The major concerns over FLNG have bordered on reliability and operational safety, including concerns for containment, offloading and mooring. Plans have been reported underway for application of LNG FPSOs for gas assets in Nigeria and Australia (OGJ, 2008). Generally, implementation of FLNG concepts has been limited by inherent technical and commercial risks, in addition to regulatory framework uncertainties. Gas-to-Liquids (GTL) Diesel and Synfuels refer to the liquid hydrocarbons and the range of oxygenated products produced by the catalytic conversion of synthetic gas (syngas) by the Fischer-Tropsch (FT) process (Figure 4).

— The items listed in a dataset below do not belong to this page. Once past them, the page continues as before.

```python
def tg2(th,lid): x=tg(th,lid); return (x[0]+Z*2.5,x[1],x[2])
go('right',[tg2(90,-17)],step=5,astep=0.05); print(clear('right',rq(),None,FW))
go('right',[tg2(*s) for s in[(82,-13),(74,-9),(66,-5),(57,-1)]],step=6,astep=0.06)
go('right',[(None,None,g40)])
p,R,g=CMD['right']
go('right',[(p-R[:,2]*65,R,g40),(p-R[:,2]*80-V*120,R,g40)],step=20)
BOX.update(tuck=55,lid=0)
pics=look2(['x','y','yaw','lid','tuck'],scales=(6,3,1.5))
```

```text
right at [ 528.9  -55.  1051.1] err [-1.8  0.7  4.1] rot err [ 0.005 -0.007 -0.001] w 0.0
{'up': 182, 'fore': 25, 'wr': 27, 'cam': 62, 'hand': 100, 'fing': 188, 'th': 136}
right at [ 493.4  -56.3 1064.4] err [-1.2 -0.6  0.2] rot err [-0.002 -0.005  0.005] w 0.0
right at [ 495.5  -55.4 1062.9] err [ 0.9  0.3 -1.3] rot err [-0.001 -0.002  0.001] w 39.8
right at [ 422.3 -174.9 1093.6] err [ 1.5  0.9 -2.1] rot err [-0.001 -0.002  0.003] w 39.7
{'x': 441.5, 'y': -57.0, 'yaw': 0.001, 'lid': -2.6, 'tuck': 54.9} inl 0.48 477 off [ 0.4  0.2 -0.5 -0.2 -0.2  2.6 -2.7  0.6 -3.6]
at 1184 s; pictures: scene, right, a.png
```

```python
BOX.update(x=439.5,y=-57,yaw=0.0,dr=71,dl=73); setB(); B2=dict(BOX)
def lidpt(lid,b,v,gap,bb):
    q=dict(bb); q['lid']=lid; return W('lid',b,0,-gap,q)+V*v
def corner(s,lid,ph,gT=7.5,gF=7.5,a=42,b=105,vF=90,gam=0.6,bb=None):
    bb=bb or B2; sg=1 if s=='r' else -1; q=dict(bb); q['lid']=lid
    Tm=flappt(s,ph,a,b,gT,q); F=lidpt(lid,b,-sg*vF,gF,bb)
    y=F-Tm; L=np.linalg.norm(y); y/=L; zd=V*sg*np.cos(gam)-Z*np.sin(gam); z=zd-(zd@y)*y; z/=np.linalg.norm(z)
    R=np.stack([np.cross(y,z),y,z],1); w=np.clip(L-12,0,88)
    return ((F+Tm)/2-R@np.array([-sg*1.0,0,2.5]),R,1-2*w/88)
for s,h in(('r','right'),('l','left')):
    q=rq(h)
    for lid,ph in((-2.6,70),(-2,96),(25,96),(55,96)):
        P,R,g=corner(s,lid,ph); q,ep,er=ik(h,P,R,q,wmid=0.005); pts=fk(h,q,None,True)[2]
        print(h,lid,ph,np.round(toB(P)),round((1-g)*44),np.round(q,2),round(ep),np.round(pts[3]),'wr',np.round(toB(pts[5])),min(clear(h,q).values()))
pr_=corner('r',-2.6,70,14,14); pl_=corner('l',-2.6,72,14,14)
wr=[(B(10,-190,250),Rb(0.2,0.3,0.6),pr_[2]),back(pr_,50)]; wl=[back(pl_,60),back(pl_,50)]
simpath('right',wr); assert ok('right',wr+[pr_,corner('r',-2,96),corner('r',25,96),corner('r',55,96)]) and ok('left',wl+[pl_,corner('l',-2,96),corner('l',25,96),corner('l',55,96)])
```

End products are determined by the length of hydrocarbon chain which, in turn, is determined by catalyst selectivity and reaction conditions. Product range includes synthetic diesel and gasoline, naphtha, kerosene, alcohols, dimethyl ether and waxes, with water or CO2 produced as by-products. Figure 4: Simplified GTL Process Diesel from FT synthesis has improved properties, namely: virtually sulphur free, higher octane values, cleaner burning and non aromatic. However GTL diesel has poor cold-weather properties.

Also GTL process is complex, energy intensive and associated with high investment costs. Therefore several modifications and process developments have targeted lowering capital costs and overall energy requirements particularly by way of catalyst engineering and oxygen extraction technologies. A non-FT process that converts natural gas to synfuels has been reported (P. A. Fischer, 2002). GTL technologies are not offshore. GTL Methanol is a synfuel produced by syngas and methanol synthesis processes. Methanol like other synfuels can utilise exiting infrastructures relatively easy.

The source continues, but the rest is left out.